From acclaimed Canadian novelist Billie Livingston comes this powerful U.S. debut that unfolds over a riveting dual narrative—an unforgettable story of ordinary lives rocked by hardship and scandal that follows in the tradition of Jennifer Haigh, A. Manette Ansay, and Jennifer Egan.

Ben wakes up in a hospital with a hole in his head he can't explain. What he can remember he’d rather forget. Like how he’d spend nights as a limo driver for the wealthy and debauched….how he and his wife, Maggie, drifted apart in the wake of an unspeakable tragedy…how his little brother, Cola, got in over his head with loan sharks circling.
Maggie is alone. Again. With bills to pay and Ben in a psych ward, she must return to work. But who would hire her in the state she’s in? And just as Maggie turns to her brother, Francis, the Internet explodes with video of his latest escapade. The headline? Drunk Priest Propositions Cops.
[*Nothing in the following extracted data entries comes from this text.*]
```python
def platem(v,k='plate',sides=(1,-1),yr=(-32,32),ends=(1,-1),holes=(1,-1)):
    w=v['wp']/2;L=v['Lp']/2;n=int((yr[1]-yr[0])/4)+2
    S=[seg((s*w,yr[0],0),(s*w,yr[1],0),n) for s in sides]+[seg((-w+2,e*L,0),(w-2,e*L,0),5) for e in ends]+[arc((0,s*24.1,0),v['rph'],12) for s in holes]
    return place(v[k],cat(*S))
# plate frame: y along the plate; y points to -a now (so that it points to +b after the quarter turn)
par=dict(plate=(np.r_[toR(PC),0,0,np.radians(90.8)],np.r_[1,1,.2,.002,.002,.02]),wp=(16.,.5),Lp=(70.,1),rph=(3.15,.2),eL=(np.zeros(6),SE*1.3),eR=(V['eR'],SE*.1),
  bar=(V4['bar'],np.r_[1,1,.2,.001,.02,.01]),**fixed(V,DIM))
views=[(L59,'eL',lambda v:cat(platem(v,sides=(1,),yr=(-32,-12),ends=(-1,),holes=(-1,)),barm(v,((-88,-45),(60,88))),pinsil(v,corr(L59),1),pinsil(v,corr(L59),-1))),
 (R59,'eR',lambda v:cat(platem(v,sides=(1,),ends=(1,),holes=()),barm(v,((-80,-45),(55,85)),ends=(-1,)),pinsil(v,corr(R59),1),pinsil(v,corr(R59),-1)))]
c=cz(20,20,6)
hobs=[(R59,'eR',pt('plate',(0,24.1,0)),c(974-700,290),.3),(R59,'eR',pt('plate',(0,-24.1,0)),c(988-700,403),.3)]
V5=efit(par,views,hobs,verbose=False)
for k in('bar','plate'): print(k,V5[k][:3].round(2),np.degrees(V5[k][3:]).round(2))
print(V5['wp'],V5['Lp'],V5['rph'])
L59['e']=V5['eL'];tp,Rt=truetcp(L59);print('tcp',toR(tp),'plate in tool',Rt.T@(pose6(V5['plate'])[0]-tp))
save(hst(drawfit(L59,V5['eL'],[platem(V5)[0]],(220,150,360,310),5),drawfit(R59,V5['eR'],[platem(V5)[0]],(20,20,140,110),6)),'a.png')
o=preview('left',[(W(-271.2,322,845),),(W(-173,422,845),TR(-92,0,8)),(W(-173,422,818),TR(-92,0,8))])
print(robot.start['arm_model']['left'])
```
Francis is an unlikely priest with a drinking problem and little interest in celibacy. A third DUI, a looming court date.…When Maggie takes him in, he knows he may be down to his last chance. And his best shot at healing might lie in helping Maggie and Ben reconnect—against all odds.

Simmering with dark humor and piercing insights, The Crooked Heart of Mercy is a startling reminder that redemption can be found in the most unlikely of places.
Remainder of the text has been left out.